MediaNews Group via Getty Images

“I prefer to be a dreamer among the humblest, with visions to be realized, than lord among those without dreams and desires.”  – Kahlil Gibran

A few nights ago, I went for a run in a heavy snowstorm, wearing a headlamp to light the way. If you’ve ever done this, you’ll know that the light bounces off every falling snowflake to produce a frenetic, almost claustrophobic effect that makes it almost impossible to see more than a few feet around you.

After about a mile, I switched off the headlamp and let my eyes adjust to the darkness. I gradually began to see beyond the swirl immediately around me, and a sense of depth and perspective returned. As I ran on, I was enveloped by a strong feeling of calmness and clarity. 

2020 felt a bit like running in a blizzard.
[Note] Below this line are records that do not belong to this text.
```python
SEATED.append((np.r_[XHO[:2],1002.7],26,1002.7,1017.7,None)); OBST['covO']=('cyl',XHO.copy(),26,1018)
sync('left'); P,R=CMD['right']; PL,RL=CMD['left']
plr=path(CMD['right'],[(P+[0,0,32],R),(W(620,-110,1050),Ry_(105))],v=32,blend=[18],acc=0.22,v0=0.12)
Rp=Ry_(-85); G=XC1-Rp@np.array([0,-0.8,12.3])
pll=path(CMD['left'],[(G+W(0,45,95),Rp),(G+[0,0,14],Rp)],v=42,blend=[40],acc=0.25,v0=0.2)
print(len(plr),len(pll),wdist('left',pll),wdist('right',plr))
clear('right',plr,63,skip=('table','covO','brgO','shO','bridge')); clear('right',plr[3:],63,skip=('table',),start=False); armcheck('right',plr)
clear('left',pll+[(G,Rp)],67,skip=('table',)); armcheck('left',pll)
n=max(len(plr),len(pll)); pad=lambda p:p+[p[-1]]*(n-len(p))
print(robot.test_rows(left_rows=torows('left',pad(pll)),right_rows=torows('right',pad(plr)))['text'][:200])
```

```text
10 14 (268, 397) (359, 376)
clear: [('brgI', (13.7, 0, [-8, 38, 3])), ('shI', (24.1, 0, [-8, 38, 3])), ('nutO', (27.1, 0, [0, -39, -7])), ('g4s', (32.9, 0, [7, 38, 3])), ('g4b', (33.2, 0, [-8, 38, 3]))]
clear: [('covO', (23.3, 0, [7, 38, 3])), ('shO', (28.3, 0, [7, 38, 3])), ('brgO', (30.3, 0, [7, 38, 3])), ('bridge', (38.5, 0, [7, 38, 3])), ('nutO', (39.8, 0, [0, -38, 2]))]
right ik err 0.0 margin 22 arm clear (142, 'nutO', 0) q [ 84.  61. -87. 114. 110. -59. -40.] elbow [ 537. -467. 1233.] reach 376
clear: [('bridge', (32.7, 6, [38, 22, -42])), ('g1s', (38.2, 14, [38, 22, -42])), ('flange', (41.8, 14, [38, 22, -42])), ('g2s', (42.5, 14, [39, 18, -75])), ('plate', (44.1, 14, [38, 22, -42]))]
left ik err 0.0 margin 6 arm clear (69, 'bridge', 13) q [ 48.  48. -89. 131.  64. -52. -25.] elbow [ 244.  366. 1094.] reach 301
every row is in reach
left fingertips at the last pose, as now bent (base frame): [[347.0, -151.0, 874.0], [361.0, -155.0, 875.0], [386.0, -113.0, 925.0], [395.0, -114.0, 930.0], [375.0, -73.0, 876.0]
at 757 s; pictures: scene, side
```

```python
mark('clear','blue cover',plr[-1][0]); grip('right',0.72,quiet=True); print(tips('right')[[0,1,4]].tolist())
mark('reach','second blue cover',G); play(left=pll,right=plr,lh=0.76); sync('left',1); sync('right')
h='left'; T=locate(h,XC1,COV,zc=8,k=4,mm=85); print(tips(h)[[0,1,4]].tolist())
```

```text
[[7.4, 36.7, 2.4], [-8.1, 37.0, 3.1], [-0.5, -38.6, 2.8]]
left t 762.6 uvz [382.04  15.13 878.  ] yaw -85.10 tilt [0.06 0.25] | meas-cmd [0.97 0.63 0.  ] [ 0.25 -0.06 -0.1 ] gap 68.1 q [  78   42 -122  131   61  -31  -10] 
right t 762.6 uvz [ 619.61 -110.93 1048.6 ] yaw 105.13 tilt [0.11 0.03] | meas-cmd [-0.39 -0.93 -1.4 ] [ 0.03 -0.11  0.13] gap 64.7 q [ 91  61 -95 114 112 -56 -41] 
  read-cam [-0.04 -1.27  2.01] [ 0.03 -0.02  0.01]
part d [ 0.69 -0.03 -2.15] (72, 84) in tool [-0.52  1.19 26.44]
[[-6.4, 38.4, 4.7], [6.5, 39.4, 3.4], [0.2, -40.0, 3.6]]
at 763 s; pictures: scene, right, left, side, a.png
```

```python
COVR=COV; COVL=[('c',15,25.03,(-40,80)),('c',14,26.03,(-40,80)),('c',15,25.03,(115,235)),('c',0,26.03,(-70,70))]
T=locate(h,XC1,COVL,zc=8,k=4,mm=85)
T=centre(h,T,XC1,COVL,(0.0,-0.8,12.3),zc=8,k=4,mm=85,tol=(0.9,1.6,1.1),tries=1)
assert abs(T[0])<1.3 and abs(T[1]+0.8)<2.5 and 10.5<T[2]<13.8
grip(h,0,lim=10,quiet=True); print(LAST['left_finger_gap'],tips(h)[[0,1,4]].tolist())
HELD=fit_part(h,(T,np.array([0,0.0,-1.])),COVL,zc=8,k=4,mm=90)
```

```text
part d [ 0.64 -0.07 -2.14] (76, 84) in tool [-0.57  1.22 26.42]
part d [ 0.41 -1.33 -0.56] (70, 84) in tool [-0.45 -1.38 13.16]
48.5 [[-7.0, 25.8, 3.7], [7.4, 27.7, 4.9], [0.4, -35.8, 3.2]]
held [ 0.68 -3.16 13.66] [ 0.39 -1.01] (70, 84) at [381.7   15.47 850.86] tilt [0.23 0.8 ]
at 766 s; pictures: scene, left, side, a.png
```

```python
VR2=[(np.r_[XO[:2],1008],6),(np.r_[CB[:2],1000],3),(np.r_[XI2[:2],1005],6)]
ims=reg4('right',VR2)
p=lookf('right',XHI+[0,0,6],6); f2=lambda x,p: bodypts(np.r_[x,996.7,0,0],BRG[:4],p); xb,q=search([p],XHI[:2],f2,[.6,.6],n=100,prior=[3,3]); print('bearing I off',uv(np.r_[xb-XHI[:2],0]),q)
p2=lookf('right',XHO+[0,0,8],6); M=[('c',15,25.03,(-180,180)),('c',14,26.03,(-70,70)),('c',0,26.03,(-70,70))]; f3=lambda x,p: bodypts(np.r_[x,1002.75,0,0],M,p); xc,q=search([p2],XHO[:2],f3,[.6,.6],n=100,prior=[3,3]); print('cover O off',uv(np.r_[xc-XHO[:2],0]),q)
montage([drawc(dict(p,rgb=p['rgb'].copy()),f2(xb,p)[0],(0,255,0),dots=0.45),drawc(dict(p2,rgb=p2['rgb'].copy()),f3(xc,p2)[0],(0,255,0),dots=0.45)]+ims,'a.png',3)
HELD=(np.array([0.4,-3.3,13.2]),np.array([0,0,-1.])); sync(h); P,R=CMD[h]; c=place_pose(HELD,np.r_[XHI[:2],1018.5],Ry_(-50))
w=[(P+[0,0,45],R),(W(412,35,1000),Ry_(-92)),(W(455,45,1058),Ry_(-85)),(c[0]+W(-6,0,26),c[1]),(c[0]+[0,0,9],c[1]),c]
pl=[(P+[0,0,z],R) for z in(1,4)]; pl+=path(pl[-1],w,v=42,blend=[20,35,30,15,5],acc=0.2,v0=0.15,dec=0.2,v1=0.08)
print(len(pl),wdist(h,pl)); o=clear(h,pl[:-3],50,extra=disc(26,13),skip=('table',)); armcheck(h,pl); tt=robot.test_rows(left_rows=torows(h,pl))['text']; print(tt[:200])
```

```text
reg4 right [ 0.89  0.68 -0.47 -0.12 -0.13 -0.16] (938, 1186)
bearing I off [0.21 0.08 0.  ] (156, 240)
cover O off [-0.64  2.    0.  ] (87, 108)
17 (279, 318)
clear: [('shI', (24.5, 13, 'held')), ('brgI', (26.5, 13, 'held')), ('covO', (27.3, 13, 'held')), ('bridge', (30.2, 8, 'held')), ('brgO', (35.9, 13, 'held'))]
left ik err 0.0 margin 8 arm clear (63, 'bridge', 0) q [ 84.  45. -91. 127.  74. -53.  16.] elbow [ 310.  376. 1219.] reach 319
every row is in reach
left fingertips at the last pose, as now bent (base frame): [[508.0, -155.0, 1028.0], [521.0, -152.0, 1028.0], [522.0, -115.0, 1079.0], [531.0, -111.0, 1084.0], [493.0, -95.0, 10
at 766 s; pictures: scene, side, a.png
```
It was a chaotic, discomforting, and occasionally out-of-body experience where turning off the beam and seeing beyond what was right in front of you often felt impossible. 

For those of us working in the field of stakeholder capitalism, ESG, and corporate purpose – guided by the belief that markets and economic forces must be harnessed if we’re to seriously address our most intractable societal problems – regaining that sense of situational awareness is critical. As we look forward to what 2021 might bring, here’s where I think we are, and more importantly where we’re going.

Stakeholder Capitalism’s Pregame Is Over

This will be the year stakeholder capitalism gets real. The American people, desperate to put the woes of COVID-19 and its economic impacts behind them, will demand a recovery that benefits the majority, not just the few. 

It’s why we’ve partnered with PayPal

PYPL
on the Worker Financial Wellness Initiative, creating a coalition of companies that will assess whether any of their workers are struggling to get by, so that these companies can adjust accordingly. Through work like that from us and others, we will start to find out which companies really embrace meaningful stakeholder value creation and which pay lip service. 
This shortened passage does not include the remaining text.